I'm just making a case to adapt to it: cut back gamma for the blue channel 0.2 notes increase its brightness and contrast, reduce lcd brightness. I read an essay sometime in the past. I cannot find it, but can vouch for it to work out as stated.
It was a case of replacing mobile brightness with gamma and saturation. Let's be realistic, backglow is uncalibrated black level.
Wrote this to Eizo Foris Nova thread a couple days ago: Color filters on LG's WOLED are exactly like LCD. Other than the addition of white subpixel. LG was (and somewhat still is) vague about how their OLEDs actually worked, probably because it is not a "true" OLED, meaning the traditional RGB-OLED panel with each subpixel being a separate OLED. The main drawback for LG is about 30% of brightness being lost to color filters.
AMOLED are RGB-OLED screens.

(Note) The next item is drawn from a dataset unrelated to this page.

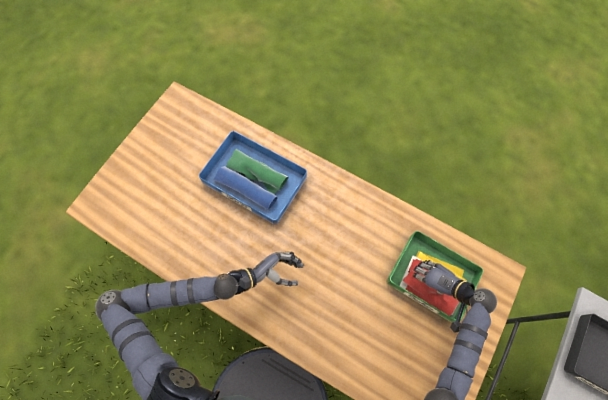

Samsung's 55ES9500 from 2012/2013 was an RGB-OLED. Samsung canceled it and stepped out of OLED TV market because it turned out to be about three times as expensive to manufacture compared to LG's WOLED. RGB-OLED is not without drawbacks of course. The different speed of aging of different subpixels is a big one. Blue is especially problematic because it ages considerably faster than either red or green. This makes burn-in a real concern not only due to changing brightness but also changing colors.
Btw, AnandTech(well, Reuters through ZDNet through AnandTech) says "QLED" LCDs are also going the way of the dodo. So either a) Samsung starts buying massive amounts of LCD panels off other manufacturers, possibly causing a shortage, or b) there'll be a flood of OLED panels for various use cases showing up over the next couple of years. Apparently they already shut down LCD production at one of their two South Korean plants in October, with the remaining one in SK + two in China now being slated for shutdown by end of year. I would guess they're already well into refitting the first plant for OLED production. Also, these QD-OLEDs are supposed to be both cheaper and have better image quality than traditional OLEDs, which would be very interesting indeed.

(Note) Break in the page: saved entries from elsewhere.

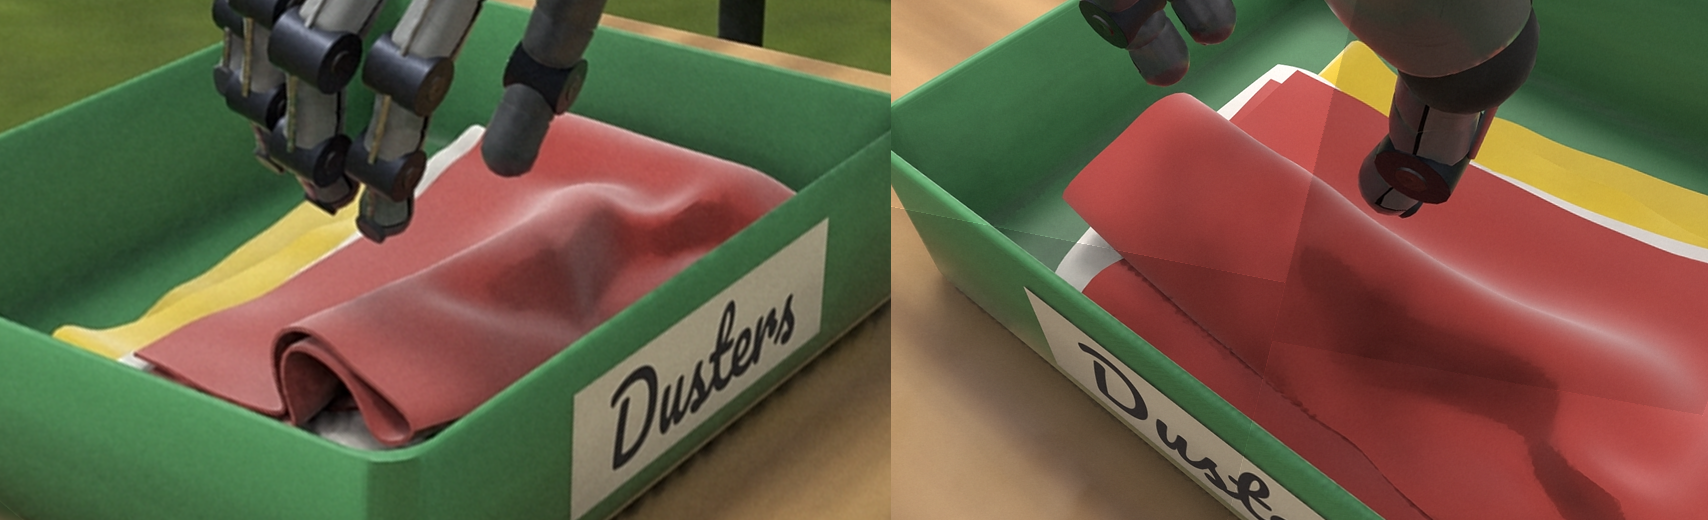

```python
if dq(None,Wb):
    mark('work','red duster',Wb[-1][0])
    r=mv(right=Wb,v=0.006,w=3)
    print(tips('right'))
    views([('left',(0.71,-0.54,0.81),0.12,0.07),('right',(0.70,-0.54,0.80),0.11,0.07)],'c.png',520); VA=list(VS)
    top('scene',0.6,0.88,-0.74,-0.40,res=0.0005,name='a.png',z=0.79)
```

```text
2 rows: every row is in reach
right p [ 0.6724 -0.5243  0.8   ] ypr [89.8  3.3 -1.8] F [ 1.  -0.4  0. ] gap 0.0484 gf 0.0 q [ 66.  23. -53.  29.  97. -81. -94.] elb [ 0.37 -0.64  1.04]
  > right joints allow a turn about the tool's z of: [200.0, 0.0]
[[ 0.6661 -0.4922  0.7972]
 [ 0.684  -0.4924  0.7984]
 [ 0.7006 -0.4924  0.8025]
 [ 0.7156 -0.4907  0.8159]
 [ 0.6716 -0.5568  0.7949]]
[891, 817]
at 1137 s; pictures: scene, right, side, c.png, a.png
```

The alternative is that Samsung is completely confident about mass manufacturing TV panels only on one technology. Technology that has not been in any product. Not just in any sold product but not in a trade show prototype either. Good luck with that...
QD-OLED is that same quantum-dot infused backlight technology coupled with blue OLED. They are being vague about it for obvious reasons but from what we know they do not seem to be planning to have OLED pixels directly from there but should end up in a layout similar to LG's WOLED. Light from blue OLED pixel is converted to white - a light spectrum with nice peaks on R, G and B - that is then sent through color filters for subpixels.
Edit:
So, I was just a bit wrong on couple counts. Samsung does have QD-OLED prototypes that were shown at CES 2020 behind closed doors but not in public. They are expecting QD-OLED to be on the market next year. Doesn't change my overall very doubtful tone by much. It is still unproven and cutting edge technology.

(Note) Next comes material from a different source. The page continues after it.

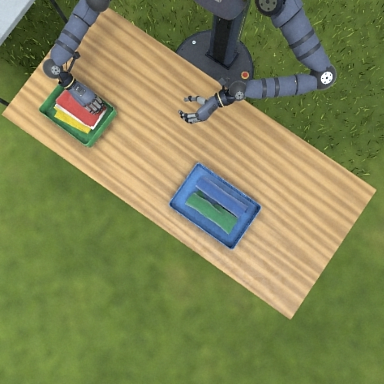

Samsung doesn't have this. I'm fine with that. You see, this increases light extraction and somehow makes it hit above its grade - like LTPS tech, bright and glossy colours coming through the same hardware is pretty amazing.
The backlight diffuser needs to have high attack angle surface for refraction, rather than mirroring of light inside the waveguide to occur. The previous image showed the junction surface prisms as the zigzags. That is the fresnel prism method to provide the high surface angles that make light refract(the other clear way to extract light is density difference which isn't feasible to play around like crt vacuum tubes next to lcd tech).
The other is the nanodots that form the qdot which work like fiber optics.
34.6" 540p modules (0.84mm pixel pitch). This translates to 69" for 1080p and 138" for 4k.
These modules cost about $15k each plus a couple thousand for the box to drive the modules.
Samsung did show 74" 4k screen last year but this does not seem to have translated into a real product yet.
I suppose current prices say something about manufacturing MicroLED economically.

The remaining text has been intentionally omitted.